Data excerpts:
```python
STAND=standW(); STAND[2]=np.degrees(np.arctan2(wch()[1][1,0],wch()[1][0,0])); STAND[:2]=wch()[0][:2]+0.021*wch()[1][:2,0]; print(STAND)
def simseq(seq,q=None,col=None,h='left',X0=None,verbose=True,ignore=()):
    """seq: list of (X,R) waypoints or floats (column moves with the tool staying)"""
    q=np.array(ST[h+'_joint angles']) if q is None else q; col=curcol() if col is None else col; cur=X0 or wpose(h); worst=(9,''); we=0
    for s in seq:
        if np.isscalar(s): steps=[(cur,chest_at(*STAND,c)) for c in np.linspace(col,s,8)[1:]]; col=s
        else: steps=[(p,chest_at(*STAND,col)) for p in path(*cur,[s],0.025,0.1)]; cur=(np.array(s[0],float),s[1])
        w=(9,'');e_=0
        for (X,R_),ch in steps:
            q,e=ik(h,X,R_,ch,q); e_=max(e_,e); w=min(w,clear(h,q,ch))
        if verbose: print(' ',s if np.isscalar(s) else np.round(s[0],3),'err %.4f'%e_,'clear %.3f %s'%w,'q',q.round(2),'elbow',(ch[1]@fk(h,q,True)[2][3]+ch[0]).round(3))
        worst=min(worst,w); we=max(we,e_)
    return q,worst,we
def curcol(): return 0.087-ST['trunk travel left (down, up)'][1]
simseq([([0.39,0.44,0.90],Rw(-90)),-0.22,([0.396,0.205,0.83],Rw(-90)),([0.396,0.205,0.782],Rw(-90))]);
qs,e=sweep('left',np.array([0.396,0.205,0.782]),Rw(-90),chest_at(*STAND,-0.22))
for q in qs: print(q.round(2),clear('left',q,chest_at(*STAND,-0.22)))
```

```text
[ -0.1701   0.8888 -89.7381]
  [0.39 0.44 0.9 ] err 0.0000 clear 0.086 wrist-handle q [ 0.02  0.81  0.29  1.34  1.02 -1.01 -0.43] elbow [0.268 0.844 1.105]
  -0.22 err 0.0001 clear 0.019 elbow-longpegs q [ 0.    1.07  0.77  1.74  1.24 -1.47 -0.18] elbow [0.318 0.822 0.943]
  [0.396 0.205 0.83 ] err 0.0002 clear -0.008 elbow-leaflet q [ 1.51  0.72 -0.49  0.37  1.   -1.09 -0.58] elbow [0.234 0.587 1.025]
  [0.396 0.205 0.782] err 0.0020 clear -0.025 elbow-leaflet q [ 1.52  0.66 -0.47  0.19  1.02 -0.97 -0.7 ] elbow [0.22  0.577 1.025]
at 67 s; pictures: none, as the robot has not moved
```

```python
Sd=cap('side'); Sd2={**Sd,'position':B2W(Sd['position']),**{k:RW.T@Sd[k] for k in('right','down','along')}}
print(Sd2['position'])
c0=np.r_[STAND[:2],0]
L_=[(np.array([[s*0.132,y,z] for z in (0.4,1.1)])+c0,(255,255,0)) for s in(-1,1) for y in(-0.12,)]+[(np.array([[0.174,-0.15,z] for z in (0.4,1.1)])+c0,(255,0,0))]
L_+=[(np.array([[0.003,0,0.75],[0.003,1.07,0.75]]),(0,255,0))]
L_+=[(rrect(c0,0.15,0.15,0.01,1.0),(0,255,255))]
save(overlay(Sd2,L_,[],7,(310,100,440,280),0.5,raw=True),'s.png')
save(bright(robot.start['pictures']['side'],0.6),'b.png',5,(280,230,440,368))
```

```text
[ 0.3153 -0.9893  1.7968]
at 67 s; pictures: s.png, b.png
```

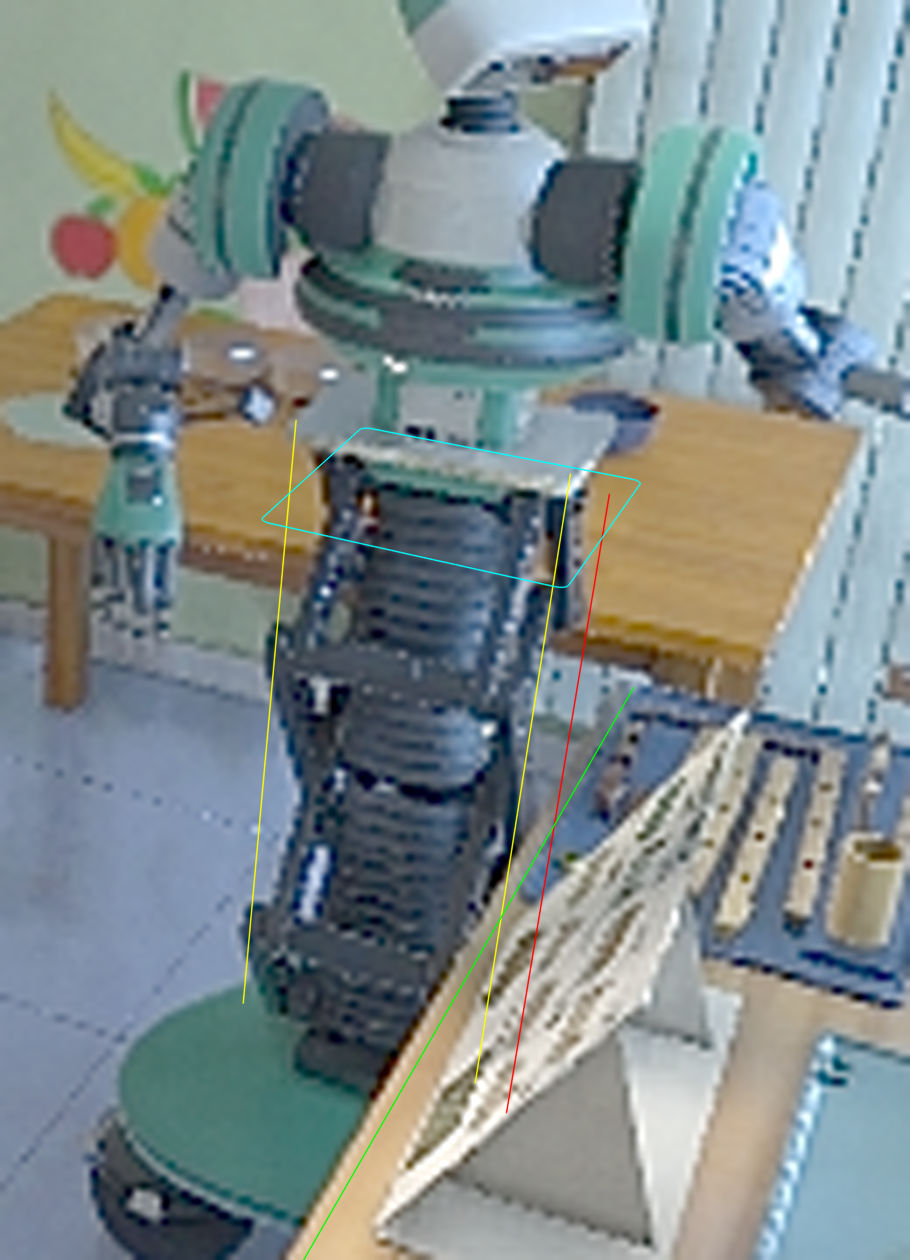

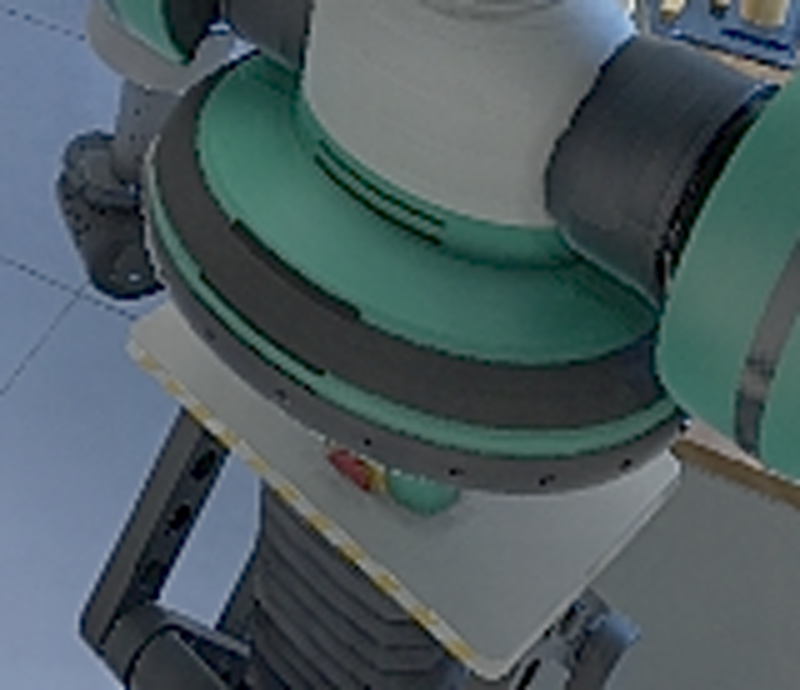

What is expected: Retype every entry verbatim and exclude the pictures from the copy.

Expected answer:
```python
STAND=standW(); STAND[2]=np.degrees(np.arctan2(wch()[1][1,0],wch()[1][0,0])); STAND[:2]=wch()[0][:2]+0.021*wch()[1][:2,0]; print(STAND)
def simseq(seq,q=None,col=None,h='left',X0=None,verbose=True,ignore=()):
    """seq: list of (X,R) waypoints or floats (column moves with the tool staying)"""
    q=np.array(ST[h+'_joint angles']) if q is None else q; col=curcol() if col is None else col; cur=X0 or wpose(h); worst=(9,''); we=0
    for s in seq:
        if np.isscalar(s): steps=[(cur,chest_at(*STAND,c)) for c in np.linspace(col,s,8)[1:]]; col=s
        else: steps=[(p,chest_at(*STAND,col)) for p in path(*cur,[s],0.025,0.1)]; cur=(np.array(s[0],float),s[1])
        w=(9,'');e_=0
        for (X,R_),ch in steps:
            q,e=ik(h,X,R_,ch,q); e_=max(e_,e); w=min(w,clear(h,q,ch))
        if verbose: print(' ',s if np.isscalar(s) else np.round(s[0],3),'err %.4f'%e_,'clear %.3f %s'%w,'q',q.round(2),'elbow',(ch[1]@fk(h,q,True)[2][3]+ch[0]).round(3))
        worst=min(worst,w); we=max(we,e_)
    return q,worst,we
def curcol(): return 0.087-ST['trunk travel left (down, up)'][1]
simseq([([0.39,0.44,0.90],Rw(-90)),-0.22,([0.396,0.205,0.83],Rw(-90)),([0.396,0.205,0.782],Rw(-90))]);
qs,e=sweep('left',np.array([0.396,0.205,0.782]),Rw(-90),chest_at(*STAND,-0.22))
for q in qs: print(q.round(2),clear('left',q,chest_at(*STAND,-0.22)))
```

```text
[ -0.1701   0.8888 -89.7381]
  [0.39 0.44 0.9 ] err 0.0000 clear 0.086 wrist-handle q [ 0.02  0.81  0.29  1.34  1.02 -1.01 -0.43] elbow [0.268 0.844 1.105]
  -0.22 err 0.0001 clear 0.019 elbow-longpegs q [ 0.    1.07  0.77  1.74  1.24 -1.47 -0.18] elbow [0.318 0.822 0.943]
  [0.396 0.205 0.83 ] err 0.0002 clear -0.008 elbow-leaflet q [ 1.51  0.72 -0.49  0.37  1.   -1.09 -0.58] elbow [0.234 0.587 1.025]
  [0.396 0.205 0.782] err 0.0020 clear -0.025 elbow-leaflet q [ 1.52  0.66 -0.47  0.19  1.02 -0.97 -0.7 ] elbow [0.22  0.577 1.025]
at 67 s; pictures: none, as the robot has not moved
```

```python
Sd=cap('side'); Sd2={**Sd,'position':B2W(Sd['position']),**{k:RW.T@Sd[k] for k in('right','down','along')}}
print(Sd2['position'])
c0=np.r_[STAND[:2],0]
L_=[(np.array([[s*0.132,y,z] for z in (0.4,1.1)])+c0,(255,255,0)) for s in(-1,1) for y in(-0.12,)]+[(np.array([[0.174,-0.15,z] for z in (0.4,1.1)])+c0,(255,0,0))]
L_+=[(np.array([[0.003,0,0.75],[0.003,1.07,0.75]]),(0,255,0))]
L_+=[(rrect(c0,0.15,0.15,0.01,1.0),(0,255,255))]
save(overlay(Sd2,L_,[],7,(310,100,440,280),0.5,raw=True),'s.png')
save(bright(robot.start['pictures']['side'],0.6),'b.png',5,(280,230,440,368))
```

```text
[ 0.3153 -0.9893  1.7968]
at 67 s; pictures: s.png, b.png
```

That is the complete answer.